Synodaler Weg: Es geht um „alles oder nichts“

Von Prof. Dr. Hubert Gindert

Die Bistumszeitung „Konradsblatt“ Nr. 25 vom 21.6.2020 zitiert unter „Pressestimmen“ die Frankfurter Allgemeine Zeitung (FAZ). Dort heißt es:

“Der Synodale Weg‘ …mit seinen Themen Macht, Frauen und Sexualmoral (wird) nun endgültig zur Arena, in der es für die katholische Kirche …um Alles oder Nichts geht“.

Das hat die FAZ richtig beobachtet.

In der Vorbereitung des „Synodalen Prozesses“ wurde bereits deutlich, dass der sexuelle Missbrauch instrumentalisiert wird, um eine „andere Kirche“ zu schaffen. Die Themen, die in keinem ursächlichen Zusammenhang mit dem sexuellen Missbrauch stehen, wie mehrfach festgestellt wurde, dienen als Rammböcke, um das katholische Lehrgebäude zum Einsturz zu bringen.

Die Bereitschaft, auch Vorlagen, die im Widerspruch zur Lehre der Kirche stehen, zur Abstimmung zu bringen, beweist diese Intention.

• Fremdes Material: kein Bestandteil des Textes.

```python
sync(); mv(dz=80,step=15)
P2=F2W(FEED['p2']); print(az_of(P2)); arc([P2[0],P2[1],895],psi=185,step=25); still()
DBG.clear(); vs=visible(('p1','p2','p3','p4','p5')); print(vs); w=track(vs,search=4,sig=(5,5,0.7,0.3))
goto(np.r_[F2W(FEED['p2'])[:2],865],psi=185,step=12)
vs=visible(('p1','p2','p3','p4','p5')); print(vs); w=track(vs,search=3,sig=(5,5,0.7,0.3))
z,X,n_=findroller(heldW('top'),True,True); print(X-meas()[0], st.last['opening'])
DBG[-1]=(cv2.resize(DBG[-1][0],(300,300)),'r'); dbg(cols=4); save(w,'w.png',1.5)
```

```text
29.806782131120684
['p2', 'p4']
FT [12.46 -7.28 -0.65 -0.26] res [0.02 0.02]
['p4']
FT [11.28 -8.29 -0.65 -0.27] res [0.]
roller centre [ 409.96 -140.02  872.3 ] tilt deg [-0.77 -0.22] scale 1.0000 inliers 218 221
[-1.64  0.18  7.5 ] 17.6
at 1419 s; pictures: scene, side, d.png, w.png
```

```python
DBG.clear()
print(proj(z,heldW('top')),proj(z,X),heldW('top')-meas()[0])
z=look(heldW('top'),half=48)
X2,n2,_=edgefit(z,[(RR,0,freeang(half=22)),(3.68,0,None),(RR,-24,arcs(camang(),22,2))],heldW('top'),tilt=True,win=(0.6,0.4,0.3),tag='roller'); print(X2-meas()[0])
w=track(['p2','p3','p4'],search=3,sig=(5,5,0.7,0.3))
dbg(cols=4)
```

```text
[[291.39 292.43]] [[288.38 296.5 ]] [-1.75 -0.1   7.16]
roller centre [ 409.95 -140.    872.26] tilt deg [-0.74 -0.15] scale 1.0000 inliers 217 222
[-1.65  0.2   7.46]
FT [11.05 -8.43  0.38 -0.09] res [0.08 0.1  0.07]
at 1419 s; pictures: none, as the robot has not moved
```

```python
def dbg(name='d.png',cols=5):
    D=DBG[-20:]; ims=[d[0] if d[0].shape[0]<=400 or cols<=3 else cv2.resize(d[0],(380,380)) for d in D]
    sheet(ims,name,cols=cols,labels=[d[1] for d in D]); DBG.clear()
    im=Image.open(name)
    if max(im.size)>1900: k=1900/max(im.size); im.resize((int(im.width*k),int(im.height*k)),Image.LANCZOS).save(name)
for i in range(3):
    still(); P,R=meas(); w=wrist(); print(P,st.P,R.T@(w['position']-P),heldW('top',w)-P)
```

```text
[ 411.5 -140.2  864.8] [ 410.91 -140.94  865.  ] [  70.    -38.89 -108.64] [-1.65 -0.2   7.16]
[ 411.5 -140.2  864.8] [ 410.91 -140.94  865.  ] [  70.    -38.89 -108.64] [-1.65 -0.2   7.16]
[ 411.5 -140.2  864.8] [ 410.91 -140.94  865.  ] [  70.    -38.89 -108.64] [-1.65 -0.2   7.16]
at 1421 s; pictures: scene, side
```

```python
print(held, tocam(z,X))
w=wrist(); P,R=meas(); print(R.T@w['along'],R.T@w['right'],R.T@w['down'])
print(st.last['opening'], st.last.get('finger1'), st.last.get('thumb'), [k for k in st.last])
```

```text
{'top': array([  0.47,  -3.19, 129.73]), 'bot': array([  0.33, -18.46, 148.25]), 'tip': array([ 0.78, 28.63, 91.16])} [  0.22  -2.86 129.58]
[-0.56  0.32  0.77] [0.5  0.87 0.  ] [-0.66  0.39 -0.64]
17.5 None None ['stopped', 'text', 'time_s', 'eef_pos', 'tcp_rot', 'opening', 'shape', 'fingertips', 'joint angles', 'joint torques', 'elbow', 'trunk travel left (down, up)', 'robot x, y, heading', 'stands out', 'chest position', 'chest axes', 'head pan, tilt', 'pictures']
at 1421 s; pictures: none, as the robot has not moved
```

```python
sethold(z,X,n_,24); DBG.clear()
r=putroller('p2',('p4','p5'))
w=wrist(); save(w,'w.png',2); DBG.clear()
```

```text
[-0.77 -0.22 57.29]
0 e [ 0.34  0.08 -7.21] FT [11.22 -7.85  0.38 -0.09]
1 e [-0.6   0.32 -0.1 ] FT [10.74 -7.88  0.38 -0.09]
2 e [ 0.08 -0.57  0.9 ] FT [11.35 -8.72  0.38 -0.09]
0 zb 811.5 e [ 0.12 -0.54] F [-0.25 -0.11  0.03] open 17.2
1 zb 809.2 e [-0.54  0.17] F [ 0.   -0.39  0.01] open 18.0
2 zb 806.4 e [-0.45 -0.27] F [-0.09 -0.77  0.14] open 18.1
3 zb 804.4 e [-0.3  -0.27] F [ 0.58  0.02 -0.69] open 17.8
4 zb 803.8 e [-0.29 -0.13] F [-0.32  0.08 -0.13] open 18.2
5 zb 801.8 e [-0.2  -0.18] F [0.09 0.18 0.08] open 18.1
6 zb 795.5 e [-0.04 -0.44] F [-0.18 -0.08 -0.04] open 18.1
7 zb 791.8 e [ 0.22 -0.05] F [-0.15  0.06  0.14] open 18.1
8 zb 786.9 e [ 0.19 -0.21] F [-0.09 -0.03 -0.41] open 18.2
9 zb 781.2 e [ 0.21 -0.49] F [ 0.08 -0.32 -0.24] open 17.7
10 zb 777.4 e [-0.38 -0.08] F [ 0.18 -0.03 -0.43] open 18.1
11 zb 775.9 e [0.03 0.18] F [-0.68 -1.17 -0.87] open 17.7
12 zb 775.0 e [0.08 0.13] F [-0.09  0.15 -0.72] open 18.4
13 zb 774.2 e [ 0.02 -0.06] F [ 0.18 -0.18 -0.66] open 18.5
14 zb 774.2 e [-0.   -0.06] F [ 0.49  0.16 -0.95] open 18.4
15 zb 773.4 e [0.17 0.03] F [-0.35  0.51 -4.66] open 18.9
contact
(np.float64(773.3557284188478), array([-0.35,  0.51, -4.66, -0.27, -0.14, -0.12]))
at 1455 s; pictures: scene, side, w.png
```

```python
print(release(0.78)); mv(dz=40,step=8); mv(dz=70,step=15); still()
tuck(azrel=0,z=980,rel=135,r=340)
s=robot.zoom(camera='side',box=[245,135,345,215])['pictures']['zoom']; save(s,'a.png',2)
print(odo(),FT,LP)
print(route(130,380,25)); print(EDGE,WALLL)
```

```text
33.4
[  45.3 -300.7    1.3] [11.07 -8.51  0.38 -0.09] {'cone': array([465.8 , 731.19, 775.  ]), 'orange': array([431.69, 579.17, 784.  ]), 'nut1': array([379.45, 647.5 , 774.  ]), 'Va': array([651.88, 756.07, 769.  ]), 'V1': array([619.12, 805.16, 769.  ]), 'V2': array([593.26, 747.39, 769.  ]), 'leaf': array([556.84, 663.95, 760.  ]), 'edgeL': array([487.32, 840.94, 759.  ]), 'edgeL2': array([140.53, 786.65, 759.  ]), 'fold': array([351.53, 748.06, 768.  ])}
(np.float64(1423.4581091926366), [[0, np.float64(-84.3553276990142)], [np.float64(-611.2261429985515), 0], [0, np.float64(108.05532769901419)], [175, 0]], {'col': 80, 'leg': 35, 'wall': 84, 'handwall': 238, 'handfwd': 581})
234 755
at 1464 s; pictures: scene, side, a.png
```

Der Regensburger Bischof Voderholzer hat sich nach der Abstimmung auf der Bischofskonferenz am 25. September 2019  sich klar dazu geäußert. Wer sich darüber näher informieren will, kann das bspw. im Februarheft 2020 der katholischen Monatszeitschrift „Der Fels“ tun.

Voderholzer war in seiner Stellungnahme bereits klar, dass es beim „Synodalen Weg“ für die katholische Kirche um „Alles oder Nichts“ geht.